国境

 晴れ、気温は、朝6時で3度と低いが、春らしい日差しである。今日に中は、今年に入って最高気温に成るらしい。


 一時期、日本国内では、東アジア共同体という構想があった。日本を始め、韓国、中国、東南アジア諸国を含めた経済圏を構築しようというものであった。

 その前から、東アジアに日本も工場建設などを進め、海外に拠点を持っていたので、交流は有ったのだが、経済共同体としての交流をもっと深めて行こうという考えだった。

 その時から、韓流ブームが始まったのでは無いだろうか?日本観光に於いても東アジアの観光客が大勢日本を訪れるようになり、観光地には、日本語の案内の他、中国語、韓国語の案内が目立つようになり、自分が異国に舞い込んだような気にさせられたものである。

 北海道も例外では無く、外国人向けの案内が英語だけでは無く、中国語、韓国語が追加され始め、札幌市内ではそれが当たり前のようにもなってきている。

 しかし、その東アジア共同体構想も、いつの間にかアメリカを含めた環太平洋という構想に置き換わり、そんな話は既に無くなったような雰囲気である。

 またここに来て、日本に対する悪感情が増加してきている。

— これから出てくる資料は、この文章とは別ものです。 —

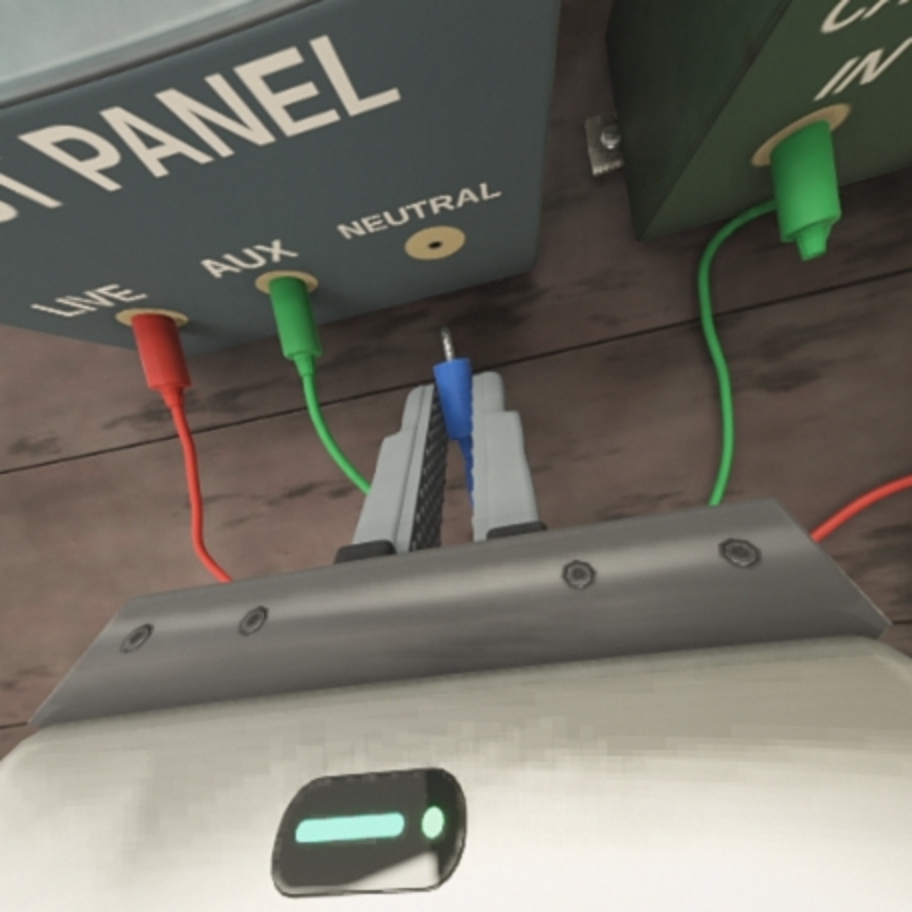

中国では、尖閣諸島の問題であり、韓国では、竹島の問題が契機となり、日本に対するあからさまな口撃が始まった。それに輪を掛けているのがお互いの歴史認識の違いである。

 中国韓国の学校教育で行われている、日本に対しての教育は、日本を敵国として認識しなさいというもので、それが戦後日本との交流で変化すると思いきや、逆に過激になって来る。それは、日本に対するライバル意識をむき出しにすることで、国威発揚をもたらそうという政策だろうが、それにより友好関係を阻害するという考えは持たないらしい。

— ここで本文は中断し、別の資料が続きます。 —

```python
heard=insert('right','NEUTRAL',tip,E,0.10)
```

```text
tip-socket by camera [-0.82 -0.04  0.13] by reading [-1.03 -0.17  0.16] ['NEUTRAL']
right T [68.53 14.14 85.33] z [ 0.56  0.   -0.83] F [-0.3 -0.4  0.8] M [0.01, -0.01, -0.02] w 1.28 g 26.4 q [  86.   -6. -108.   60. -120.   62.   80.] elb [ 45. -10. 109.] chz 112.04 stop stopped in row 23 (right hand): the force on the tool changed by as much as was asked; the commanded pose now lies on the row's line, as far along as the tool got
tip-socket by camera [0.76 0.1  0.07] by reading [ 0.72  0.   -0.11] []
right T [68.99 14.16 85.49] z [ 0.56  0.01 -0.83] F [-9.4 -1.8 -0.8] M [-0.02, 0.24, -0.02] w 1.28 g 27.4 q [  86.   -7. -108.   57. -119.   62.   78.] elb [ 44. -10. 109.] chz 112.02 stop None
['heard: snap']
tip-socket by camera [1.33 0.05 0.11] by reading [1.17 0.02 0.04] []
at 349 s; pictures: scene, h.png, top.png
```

 それに対して日本国民の中にも、自分たちを嫌っている国の人間が何故日本国内にいるのかという事で、在日の人間に対する非難が始まった。それは、日本に悪感情を持つ人間たちが外野で囃し立てれば立てるほど、その反発は広がって行く。

 更に、日本国内の感情も右から左様々な様相を示しているからたちが悪い。日本人同士でもその意見を対立させれば、先鋭な意見が台頭してくるのは常識である。

 そこにきてグローバル企業と呼ばれる企業の動きがまた激烈である。今日の朝日新聞の記事の中に、ユニクロの社長の言葉が載っていた。グローバルは、「grow or die」でもあるというのである。そのためには、世界で共通の賃金制度を取り入れるという事である。

 その真意は、ユニクロは日本に根ざした企業では無く、世界に根ざした企業に成るということである。そこに日本に土着するという思想は微塵もない。あるのは、ユニクロという新しい独立国家が世界に伍して戦っていくという思想である。日本人のため、日本国家のために企業努力を行うという考えは無い。

 そして、このようなグローバルという言葉に賛同する企業はどんどん増えている。それはトヨタでありホンダであり、もろもろである。この先企業を残すために無国籍に成ると宣伝しているようなものである。自分たちの企業利益のためには国籍は無用の長物である。そういった思想がこの先蔓延って行くと、国という組織構造がまず先進国から消えていくだろう。そして、グローバルという名前に美化された企業が残るはずなのだが、そういった根無し草的企業は、何時か消えていく。それは、元に帰る基礎を自分から消し去ってしまうからである。そんな企業に人は愛着を持たないし、国籍不明の会社の存在価値は無くなるだろう。

 今後、世界の経済政策は、国とグローバル企業の争いになって行くだろう。そこで起きるのは、経済は何処に名坐うsの科という事だろう。国境が無ければすべて解決するという考えは、永久に訪れないと思う。